Surat-surat Kartini dan sahabat-sahabatnya terangkum dalam buku "Door Duisternis Tot Licht" yang diterjemahkan Armijn Pane menjadi "Habis Gelap Terbitlah Terang"

Kartini dan Agama

Agama tentunya menjadi landasan pemikiran Kartini untuk berjuang atas hak kaum Wanita. sebagai  muslimah ia melaksanakan salat, puasa, zakat, dan kewajiban-kewajiban lainnya yang harus ditunaikan. Ibunda Kartini, Nyai Ngasirah yang dibesarkan dalam lingkungan taat agama sedikit banyak berkontribusi atas pendidikan agama Kartini, disamping adanya guru agama yang memberinya arahan. 

Namun tidak terelakkan pula nuansa ideologi kolonial berperan aktif dalam jalan pikirannya, jika ditilik dari statusnya sebagai bangsawan, maka sebuah keniscayaan lingkup sosialnya berdekatan dengan orang-orang Belanda.

Kartini sempat mengkritik agama yang dianutnya, ia mengatakan agama Islam yang dianutnya adalah karena turunan nenek moyangnya, ia juga menanyakan bagaimana caranya ia mencintai agamanya, sedangkan Al-Qur'an yang menjadi pedomannya saja katanya terlalu suci untuk diterjemahkan?.

Pada masa Kartini Al-Qur'an memanglah benda suci yang disakralkan. Sedangkan kebijakan sakralisasi Al-Qur'an tersebut dibawa oleh Snouck Hurgronje, penasehat pemerintah kolonial yang pernah belajar di Makkah, dan datang ke Jawa dengan nama Syaikhul Islam Jawa, seorang peneliti Belanda, P. Sj. van Koningsveld berpandangan bahwa keislaman Snouck hanyalah kepura-puraan belaka. 

Mengenai pemikiran-pemikiran dan nasehat Snouck Hurgronje pada pemerintah kolonial lebih lengkapnya dapat dibaca di buku Politik Islam Hindia Belanda karya Dr. Aqib Suminto, (Jakarta: LP3ES, 1985).
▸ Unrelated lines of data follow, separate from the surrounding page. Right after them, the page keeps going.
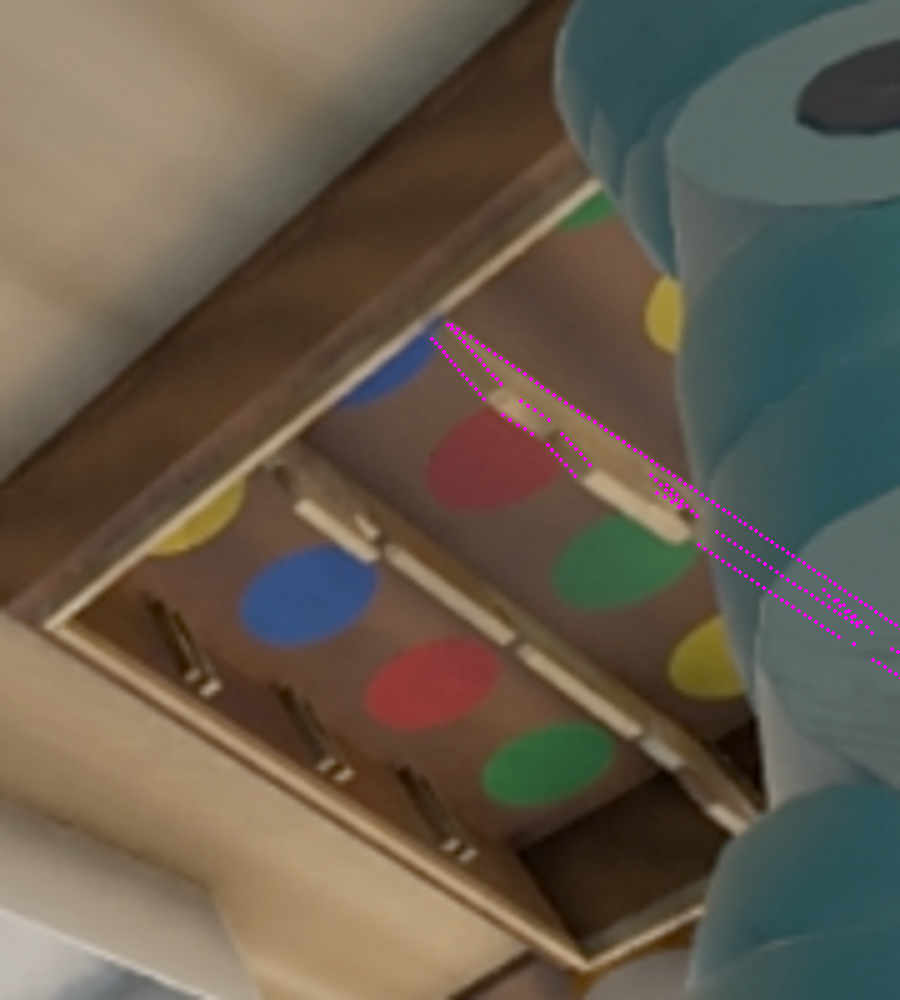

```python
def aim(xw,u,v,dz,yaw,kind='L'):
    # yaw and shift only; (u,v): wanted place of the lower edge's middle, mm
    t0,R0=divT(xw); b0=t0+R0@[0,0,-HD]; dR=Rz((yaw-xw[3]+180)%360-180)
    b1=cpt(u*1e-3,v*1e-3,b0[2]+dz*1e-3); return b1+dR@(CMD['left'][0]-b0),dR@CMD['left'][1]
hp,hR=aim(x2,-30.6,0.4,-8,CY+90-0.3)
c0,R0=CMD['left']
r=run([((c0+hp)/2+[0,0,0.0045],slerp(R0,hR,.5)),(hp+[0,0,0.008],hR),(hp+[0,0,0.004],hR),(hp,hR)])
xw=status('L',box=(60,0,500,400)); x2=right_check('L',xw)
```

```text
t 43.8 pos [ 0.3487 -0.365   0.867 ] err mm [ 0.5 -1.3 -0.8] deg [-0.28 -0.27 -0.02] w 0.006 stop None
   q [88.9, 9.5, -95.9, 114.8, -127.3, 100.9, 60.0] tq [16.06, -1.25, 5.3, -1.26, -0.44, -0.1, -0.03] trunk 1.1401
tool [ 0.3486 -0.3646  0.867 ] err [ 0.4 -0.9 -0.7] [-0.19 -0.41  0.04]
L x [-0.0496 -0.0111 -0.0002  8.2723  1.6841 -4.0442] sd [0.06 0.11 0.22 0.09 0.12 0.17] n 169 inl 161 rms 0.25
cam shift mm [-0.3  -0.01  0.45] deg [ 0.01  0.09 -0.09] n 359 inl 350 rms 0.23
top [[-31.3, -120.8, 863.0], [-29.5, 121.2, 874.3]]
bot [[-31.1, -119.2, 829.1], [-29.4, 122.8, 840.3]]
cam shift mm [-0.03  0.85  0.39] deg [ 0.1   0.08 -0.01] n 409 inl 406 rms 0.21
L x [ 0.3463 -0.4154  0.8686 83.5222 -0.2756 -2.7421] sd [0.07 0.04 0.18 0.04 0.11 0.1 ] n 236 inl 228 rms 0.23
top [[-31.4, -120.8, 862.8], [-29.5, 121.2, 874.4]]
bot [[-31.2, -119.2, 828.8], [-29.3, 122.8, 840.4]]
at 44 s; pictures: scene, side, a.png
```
Kartini mulai menjumpai titik terang atas agama yang diyakininya saat ia menghadiri pengajian pada tahun 1901 di rumah pamannya, Pangeran Ario Hadiningrat Bupati Demak. Disana ia bertemu dengan Kiai Sholeh Darat yang memberikan kajian tafsir surah Al-fatihah. Kartini sungguh sangat tertarik dengan Kiai Sholeh Darat dan kajian yang disampaikannya. Bahkan setelah pengajian ia meminta pamannya untuk menemaninya menemui Kiai Sholeh Darat.

Kartini menyampaikan rasa takjubnya atas tafsiran Al-fatihah dan bertanya mengapa Al-Qur'an tidak boleh ditafsirkan padahal Al-Qur'an adalah bimbingan hidup Bahagia dan Sejahtera bagi manusia. Perkataan Kartini membuat Kiai Sholeh Darat tertegun, dan beliau bertekad untuk menerjemahkan Al-Qur'an kedalam Bahasa Jawa. Namun baru tercapai 13 Juz tafsiran tersebut, Kiai Sholeh Darat sudah lebih dulu dipanggil ke Rahmatullah. Kitab tafsir pertama di Jawa ini dinamakan Faidlur Rahman, yang kemudian dihadiahkan untuk pernikahan Kartini.
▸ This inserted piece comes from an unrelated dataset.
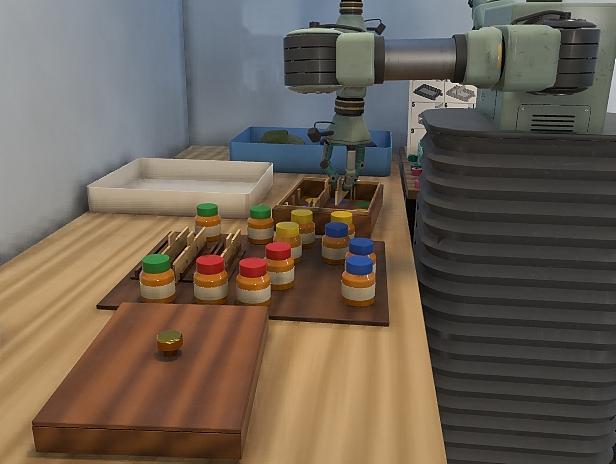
Dalam pencariannya atas agama Islam, Kartini menemukan bahwa dalam agama, laki-laki dan Perempuan memiliki kedudukan yang sama, tidak ada pengunggulan atas satu dan perendahan atas yang lain. Hal tersebut sesuai dengan pemikirannya. Kartini juga menyetujui bahwa dalam agama, menuntut ilmu adalah hak dan kewajiban bagi setiap manusia. Kartini hanya tidak menyetujui poligami, tetapi ia tidak membenci Islam dan tetap memegang teguh ajarannya.

Kartini semakin mengenal Islam dan Al-Qur'an, dalam sebuah suratnya ia menuliskan tekadnya yang mulia, "Saya bertekad dan berupaya memperbaiki citra Islam, yg selama ini kerap menjadi sasaran fitnah. Semoga kami mendapat rahmat, dapat bekerja membuat agama lain memandang Islam sebagai agama yang disukai." (Kepada Ny. Van Kol, 21 Juli 1902). Yang menakjubkan lagi, ia menuliskan: "Ingin benar saya menggunakan gelar tertinggi, yaitu Hamba Allah."(Kepada Ny. Abendanon, 1 Agustus 1903)

Tercerahinya pandangan Kartini akan agama Islam menghasilkan energi pembangun dalam diri Kartini, bermula dari pertemuannya dengan Kiai Sholeh Darat, dilanjut dengan usahanya yang seksama mendalami agama Islam tahap demi tahap. Kiprah juangnya mengangkat hak Wanita sama dengan ia menegakkan ajaran agama Islam yang dipelajarinya. Maka Agama menjadi ruh dalam perjuangannya.

Sebuah Keselarasan

Pada mulanya latar belakang Kartini memperjuangkan hak wanita adalah karena ia menyaksikan kesengsaraan wanita pribumi dalam kungkungan adat dan kebodohan. Semangat juangnya kian membara didukung dengan pengaruh rekan-rekan Eropa nya yang membawa ideologi feminisme (ideologi yang memperjuangkan kesetaraan gender dan hak Perempuan). 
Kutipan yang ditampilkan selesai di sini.